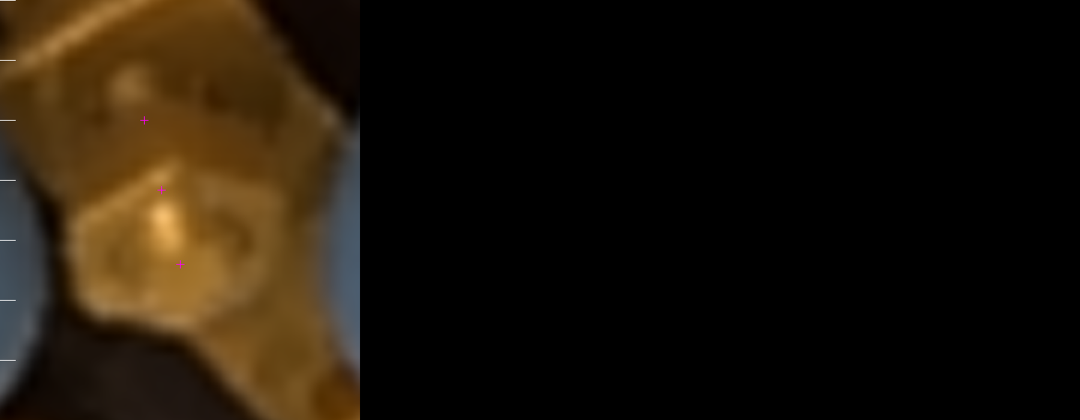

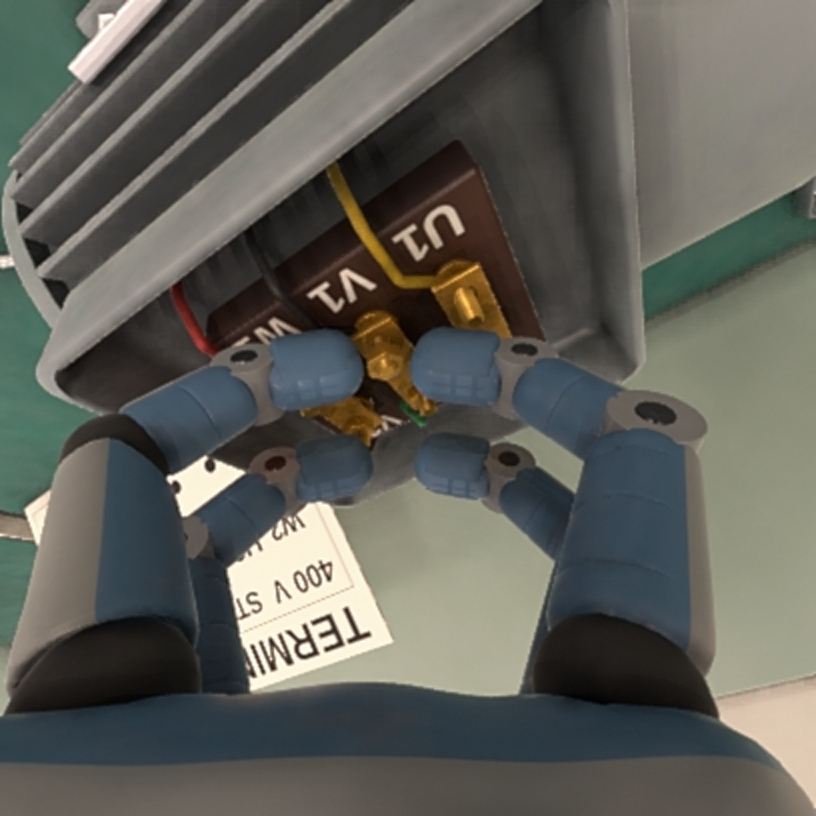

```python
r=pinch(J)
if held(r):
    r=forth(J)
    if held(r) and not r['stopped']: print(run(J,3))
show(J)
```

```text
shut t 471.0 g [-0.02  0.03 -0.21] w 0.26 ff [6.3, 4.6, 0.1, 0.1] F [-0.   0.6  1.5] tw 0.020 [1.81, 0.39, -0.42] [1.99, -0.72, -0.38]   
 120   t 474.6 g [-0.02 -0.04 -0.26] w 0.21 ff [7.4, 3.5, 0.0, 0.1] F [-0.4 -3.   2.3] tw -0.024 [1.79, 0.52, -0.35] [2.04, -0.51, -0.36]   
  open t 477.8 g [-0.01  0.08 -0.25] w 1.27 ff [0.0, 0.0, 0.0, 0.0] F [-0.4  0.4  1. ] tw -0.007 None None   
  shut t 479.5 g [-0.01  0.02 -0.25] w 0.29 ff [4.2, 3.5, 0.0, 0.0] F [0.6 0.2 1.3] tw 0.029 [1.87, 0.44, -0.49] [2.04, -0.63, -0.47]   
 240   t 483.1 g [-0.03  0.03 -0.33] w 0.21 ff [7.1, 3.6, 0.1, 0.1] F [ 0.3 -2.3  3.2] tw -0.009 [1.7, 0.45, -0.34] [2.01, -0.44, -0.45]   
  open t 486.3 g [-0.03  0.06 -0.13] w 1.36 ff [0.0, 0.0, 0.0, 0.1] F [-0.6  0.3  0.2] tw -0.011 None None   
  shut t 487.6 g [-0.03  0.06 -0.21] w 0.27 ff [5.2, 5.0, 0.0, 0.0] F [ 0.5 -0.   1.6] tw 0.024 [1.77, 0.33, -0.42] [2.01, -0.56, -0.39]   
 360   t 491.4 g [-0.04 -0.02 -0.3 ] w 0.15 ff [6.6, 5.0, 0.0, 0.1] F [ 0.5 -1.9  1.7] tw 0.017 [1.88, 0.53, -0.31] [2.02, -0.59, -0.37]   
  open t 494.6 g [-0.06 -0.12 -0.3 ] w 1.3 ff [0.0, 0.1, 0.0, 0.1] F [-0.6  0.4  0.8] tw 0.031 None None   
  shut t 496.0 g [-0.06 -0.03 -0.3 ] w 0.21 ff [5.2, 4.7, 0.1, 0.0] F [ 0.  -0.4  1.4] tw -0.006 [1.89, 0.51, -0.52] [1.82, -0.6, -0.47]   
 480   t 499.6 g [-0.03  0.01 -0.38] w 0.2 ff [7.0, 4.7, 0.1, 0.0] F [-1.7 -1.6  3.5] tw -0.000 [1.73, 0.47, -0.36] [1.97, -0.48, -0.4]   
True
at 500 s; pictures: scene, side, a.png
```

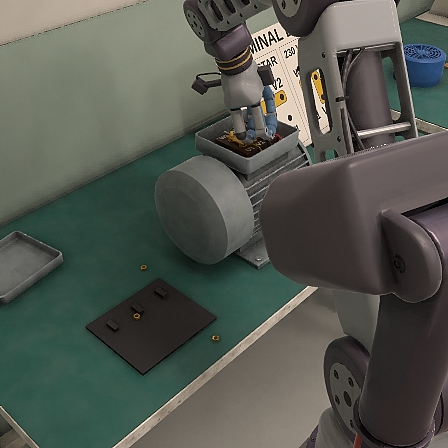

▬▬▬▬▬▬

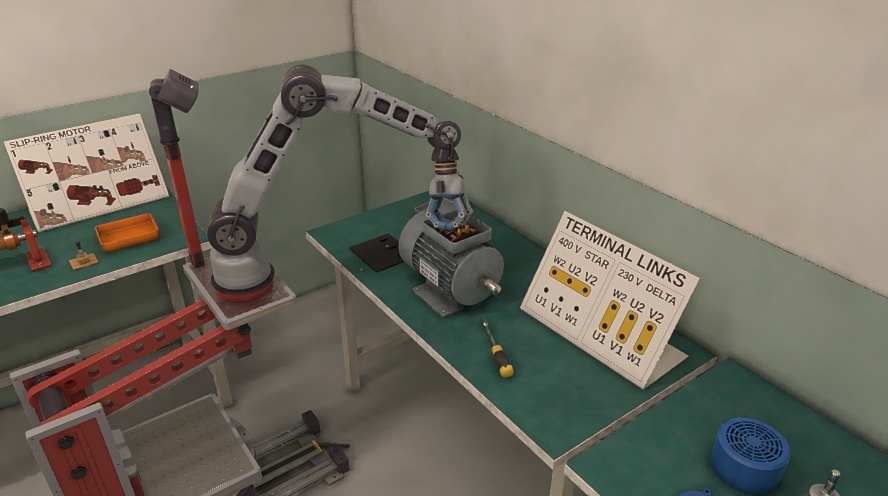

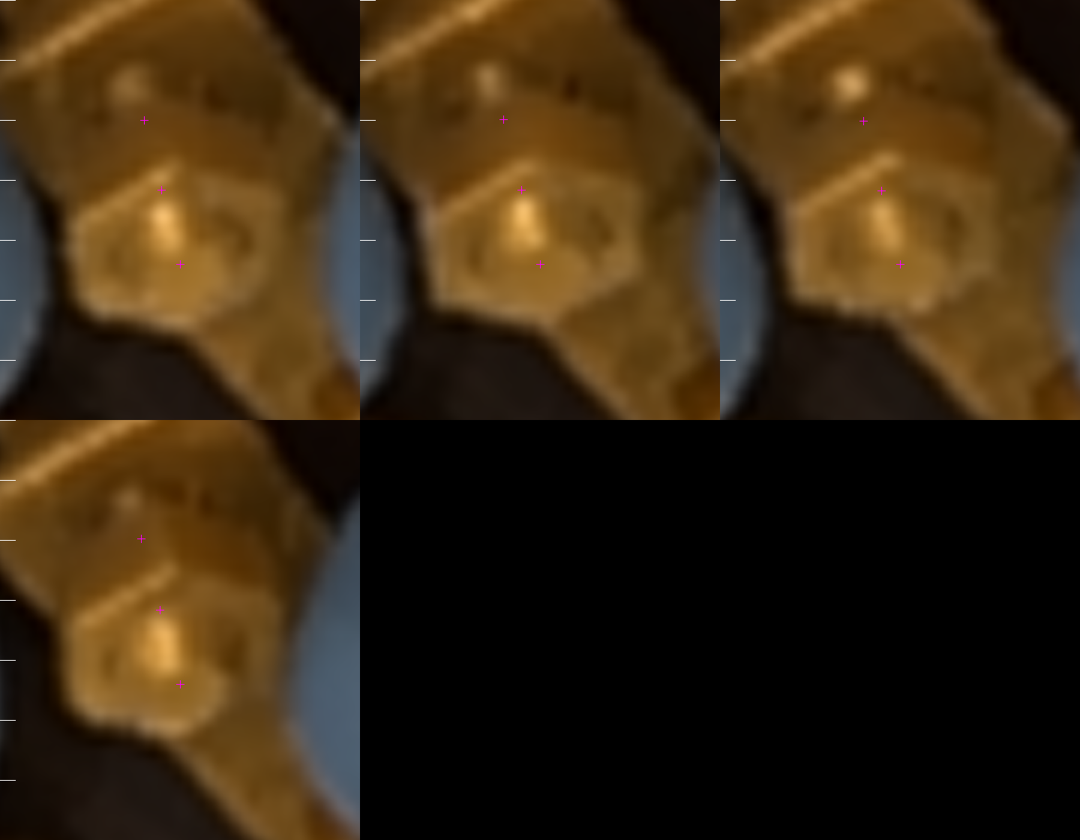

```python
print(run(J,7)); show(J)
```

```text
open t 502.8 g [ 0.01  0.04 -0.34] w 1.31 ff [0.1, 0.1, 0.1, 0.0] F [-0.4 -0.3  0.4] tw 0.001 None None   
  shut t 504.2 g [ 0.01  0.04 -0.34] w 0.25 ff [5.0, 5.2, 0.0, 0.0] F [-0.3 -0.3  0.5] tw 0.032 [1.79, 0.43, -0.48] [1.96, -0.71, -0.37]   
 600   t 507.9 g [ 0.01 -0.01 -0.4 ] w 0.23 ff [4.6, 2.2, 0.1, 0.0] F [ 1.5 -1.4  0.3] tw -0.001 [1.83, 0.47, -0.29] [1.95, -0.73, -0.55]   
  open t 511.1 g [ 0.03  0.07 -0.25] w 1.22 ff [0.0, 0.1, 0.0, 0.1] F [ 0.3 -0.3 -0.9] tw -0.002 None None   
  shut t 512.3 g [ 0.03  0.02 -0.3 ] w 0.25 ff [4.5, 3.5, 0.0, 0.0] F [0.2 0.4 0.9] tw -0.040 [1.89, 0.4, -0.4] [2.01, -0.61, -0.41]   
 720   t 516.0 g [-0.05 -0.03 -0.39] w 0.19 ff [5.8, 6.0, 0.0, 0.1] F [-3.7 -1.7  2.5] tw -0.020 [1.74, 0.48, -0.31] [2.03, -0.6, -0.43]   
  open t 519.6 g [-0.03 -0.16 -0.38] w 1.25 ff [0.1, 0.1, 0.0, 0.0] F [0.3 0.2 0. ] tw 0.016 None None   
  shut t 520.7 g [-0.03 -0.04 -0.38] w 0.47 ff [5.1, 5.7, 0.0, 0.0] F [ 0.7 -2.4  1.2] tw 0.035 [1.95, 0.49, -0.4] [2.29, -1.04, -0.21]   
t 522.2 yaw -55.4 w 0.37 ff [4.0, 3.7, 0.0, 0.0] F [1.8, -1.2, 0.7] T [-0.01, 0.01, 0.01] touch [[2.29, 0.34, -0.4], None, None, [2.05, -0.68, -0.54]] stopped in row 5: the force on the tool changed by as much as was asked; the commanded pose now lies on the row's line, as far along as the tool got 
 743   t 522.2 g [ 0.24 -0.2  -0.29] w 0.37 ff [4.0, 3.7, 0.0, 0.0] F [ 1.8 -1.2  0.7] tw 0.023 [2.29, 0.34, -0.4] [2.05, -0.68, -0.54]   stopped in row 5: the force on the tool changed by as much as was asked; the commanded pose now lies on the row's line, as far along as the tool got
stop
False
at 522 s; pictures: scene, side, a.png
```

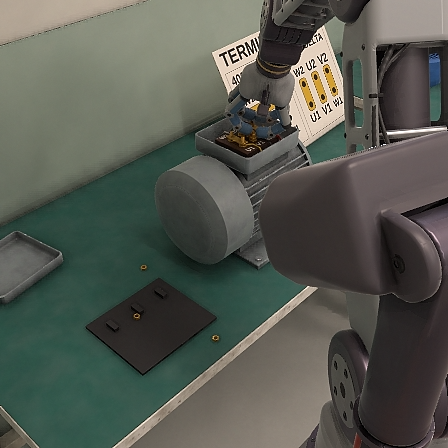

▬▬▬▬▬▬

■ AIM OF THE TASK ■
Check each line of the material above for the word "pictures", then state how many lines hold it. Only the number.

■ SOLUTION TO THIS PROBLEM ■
2